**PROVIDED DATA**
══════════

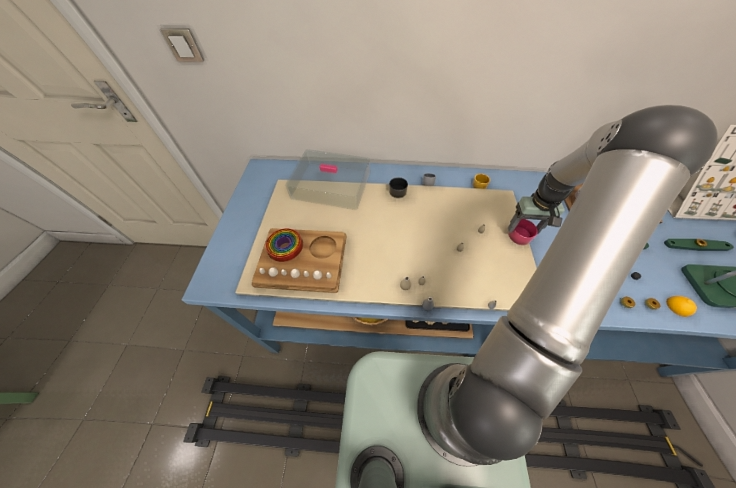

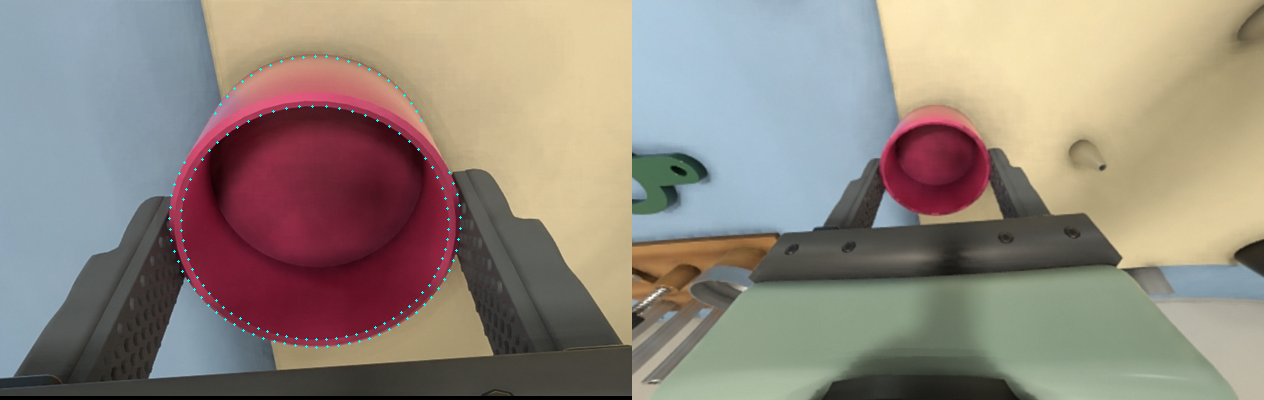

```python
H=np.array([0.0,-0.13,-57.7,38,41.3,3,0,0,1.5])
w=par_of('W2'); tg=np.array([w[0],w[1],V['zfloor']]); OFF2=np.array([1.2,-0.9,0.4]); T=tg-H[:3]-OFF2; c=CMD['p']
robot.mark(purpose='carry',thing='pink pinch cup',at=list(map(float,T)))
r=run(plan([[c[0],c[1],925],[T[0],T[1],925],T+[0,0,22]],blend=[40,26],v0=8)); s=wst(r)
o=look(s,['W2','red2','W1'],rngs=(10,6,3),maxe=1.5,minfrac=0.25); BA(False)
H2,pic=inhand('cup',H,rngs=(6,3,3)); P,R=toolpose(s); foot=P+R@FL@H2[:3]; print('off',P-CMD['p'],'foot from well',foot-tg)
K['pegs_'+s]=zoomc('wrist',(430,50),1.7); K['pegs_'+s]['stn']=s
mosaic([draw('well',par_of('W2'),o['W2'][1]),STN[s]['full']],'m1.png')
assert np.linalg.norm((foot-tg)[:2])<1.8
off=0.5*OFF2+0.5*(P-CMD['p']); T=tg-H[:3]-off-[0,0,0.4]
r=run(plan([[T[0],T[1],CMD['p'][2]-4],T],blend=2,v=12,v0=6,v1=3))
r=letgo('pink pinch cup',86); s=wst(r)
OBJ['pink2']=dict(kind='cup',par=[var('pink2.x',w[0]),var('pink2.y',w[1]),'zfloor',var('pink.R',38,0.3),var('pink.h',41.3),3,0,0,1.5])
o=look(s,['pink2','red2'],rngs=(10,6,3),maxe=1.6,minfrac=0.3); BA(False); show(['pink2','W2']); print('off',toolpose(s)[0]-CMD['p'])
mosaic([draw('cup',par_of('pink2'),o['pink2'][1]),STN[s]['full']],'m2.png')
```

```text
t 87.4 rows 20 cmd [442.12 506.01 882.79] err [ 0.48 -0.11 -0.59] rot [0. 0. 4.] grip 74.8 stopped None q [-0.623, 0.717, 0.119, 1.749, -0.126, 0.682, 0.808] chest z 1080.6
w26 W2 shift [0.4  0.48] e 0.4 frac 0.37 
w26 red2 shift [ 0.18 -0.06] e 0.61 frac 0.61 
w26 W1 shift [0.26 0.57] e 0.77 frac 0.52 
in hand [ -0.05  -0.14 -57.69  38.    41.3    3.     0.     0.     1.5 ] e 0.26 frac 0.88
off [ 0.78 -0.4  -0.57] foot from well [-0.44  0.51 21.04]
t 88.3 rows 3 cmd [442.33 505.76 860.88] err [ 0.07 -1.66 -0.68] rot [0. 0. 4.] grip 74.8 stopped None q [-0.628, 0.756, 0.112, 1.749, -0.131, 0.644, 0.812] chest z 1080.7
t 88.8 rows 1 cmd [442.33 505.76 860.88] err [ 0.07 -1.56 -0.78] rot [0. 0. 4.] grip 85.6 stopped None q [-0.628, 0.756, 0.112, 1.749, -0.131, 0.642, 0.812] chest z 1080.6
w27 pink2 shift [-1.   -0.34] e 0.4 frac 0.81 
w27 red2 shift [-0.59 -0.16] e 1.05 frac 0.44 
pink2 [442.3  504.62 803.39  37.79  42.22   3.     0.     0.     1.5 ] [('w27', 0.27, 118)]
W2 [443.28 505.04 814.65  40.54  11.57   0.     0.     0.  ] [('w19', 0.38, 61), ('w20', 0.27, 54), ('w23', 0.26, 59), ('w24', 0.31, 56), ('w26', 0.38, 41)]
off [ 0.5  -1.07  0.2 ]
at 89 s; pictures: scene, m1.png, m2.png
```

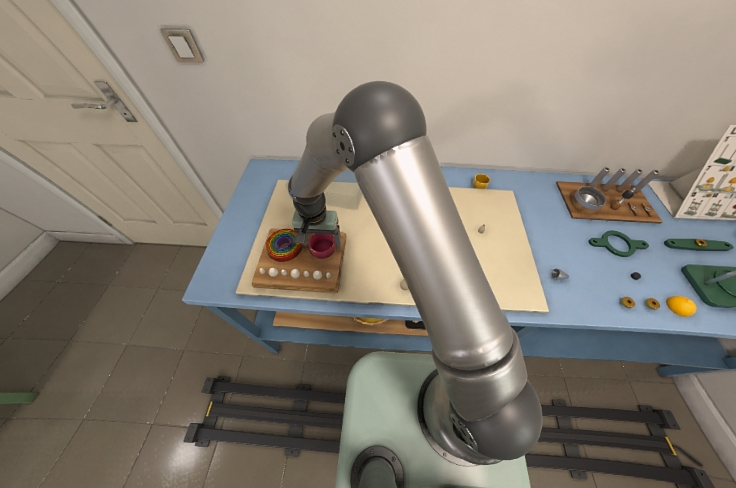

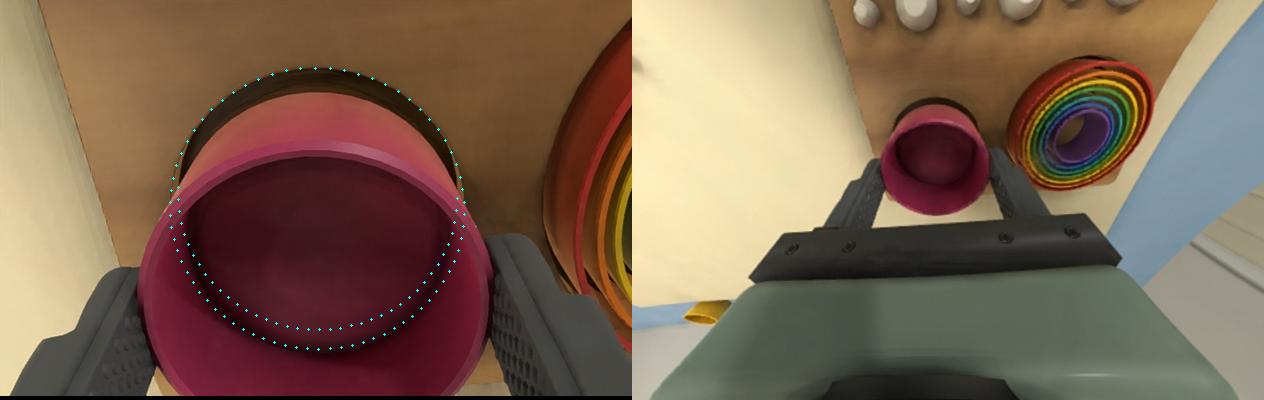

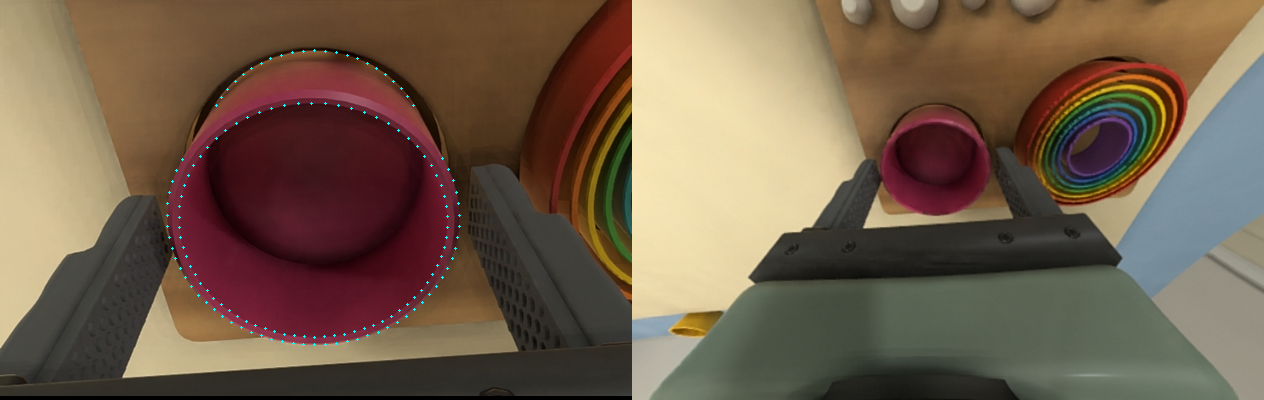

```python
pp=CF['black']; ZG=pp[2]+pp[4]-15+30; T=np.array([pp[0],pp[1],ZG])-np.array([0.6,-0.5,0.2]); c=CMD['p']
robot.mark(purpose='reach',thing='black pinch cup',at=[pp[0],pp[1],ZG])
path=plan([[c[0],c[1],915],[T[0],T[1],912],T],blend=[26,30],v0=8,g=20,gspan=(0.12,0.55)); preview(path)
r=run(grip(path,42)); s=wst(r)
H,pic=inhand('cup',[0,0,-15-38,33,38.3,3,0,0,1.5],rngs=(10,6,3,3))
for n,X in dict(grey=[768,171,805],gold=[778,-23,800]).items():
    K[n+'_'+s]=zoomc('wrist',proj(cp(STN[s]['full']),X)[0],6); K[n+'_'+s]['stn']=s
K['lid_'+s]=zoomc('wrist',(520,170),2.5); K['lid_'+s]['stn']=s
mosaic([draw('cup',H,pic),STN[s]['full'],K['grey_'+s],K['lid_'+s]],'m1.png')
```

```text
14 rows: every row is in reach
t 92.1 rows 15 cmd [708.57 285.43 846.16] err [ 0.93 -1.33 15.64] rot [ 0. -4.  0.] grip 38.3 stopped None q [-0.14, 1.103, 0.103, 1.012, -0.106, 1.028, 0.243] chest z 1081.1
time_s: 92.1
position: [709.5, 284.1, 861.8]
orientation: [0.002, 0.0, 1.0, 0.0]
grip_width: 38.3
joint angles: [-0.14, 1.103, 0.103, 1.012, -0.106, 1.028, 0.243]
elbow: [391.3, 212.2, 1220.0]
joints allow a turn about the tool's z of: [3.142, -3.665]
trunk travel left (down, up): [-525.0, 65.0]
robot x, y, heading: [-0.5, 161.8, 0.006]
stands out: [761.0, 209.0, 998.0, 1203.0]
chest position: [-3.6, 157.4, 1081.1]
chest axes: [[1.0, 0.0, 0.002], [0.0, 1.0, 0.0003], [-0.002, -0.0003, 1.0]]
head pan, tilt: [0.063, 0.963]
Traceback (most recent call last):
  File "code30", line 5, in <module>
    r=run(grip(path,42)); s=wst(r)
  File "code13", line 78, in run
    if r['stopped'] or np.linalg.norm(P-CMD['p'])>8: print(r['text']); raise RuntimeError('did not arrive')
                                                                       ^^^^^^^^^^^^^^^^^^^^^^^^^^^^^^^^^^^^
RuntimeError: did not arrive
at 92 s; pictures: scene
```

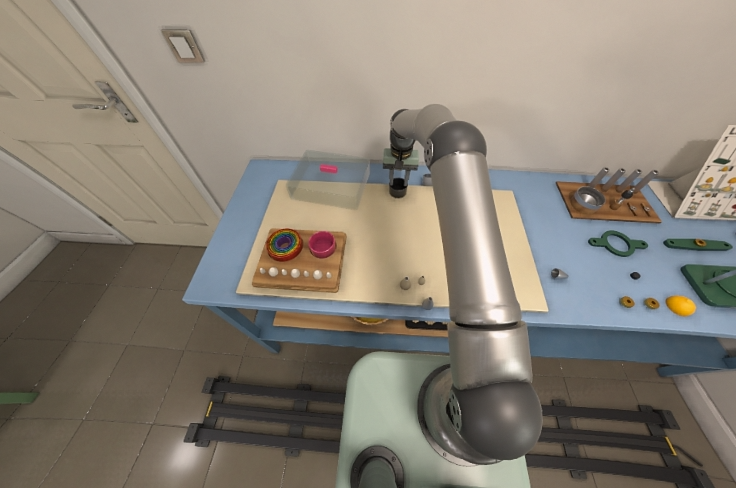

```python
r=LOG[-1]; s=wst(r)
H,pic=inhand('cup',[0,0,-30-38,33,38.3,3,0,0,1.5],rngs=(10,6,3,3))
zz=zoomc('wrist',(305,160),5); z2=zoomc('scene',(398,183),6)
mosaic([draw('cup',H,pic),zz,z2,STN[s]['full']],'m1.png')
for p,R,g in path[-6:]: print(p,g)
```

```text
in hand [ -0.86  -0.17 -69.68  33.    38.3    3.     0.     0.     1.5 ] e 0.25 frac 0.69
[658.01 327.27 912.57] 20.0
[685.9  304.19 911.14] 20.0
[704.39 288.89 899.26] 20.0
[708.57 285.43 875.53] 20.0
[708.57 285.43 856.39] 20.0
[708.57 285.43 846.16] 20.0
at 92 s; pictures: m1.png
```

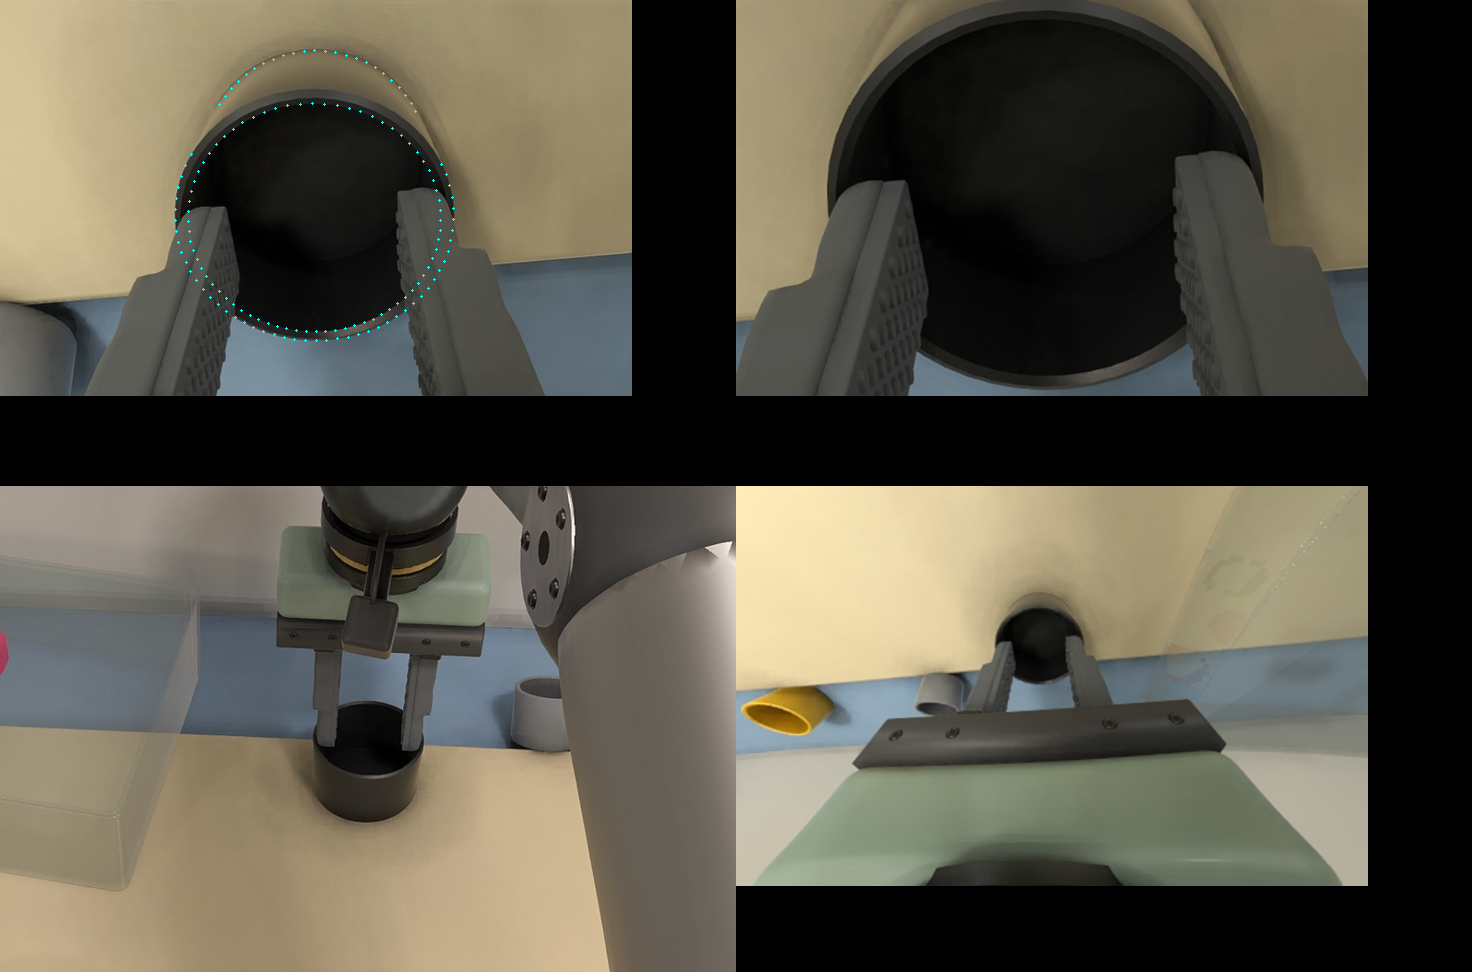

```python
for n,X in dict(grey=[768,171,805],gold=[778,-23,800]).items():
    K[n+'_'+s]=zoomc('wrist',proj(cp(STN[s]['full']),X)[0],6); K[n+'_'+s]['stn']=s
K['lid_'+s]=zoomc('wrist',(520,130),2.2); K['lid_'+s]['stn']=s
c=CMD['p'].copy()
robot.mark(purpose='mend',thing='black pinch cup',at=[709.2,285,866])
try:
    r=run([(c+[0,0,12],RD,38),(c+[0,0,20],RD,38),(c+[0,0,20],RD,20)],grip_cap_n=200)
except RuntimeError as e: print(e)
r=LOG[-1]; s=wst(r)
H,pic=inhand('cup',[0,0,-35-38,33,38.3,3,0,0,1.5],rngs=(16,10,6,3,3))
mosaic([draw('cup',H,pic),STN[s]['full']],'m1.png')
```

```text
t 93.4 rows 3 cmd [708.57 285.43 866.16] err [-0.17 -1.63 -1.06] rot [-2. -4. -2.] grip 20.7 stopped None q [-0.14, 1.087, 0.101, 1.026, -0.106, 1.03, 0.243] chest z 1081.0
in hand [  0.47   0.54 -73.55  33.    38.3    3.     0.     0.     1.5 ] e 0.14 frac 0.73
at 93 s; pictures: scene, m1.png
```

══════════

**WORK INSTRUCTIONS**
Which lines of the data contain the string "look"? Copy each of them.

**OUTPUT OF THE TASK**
o=look(s,['W2','red2','W1'],rngs=(10,6,3),maxe=1.5,minfrac=0.25); BA(False)
o=look(s,['pink2','red2'],rngs=(10,6,3),maxe=1.6,minfrac=0.3); BA(False); show(['pink2','W2']); print('off',toolpose(s)[0]-CMD['p'])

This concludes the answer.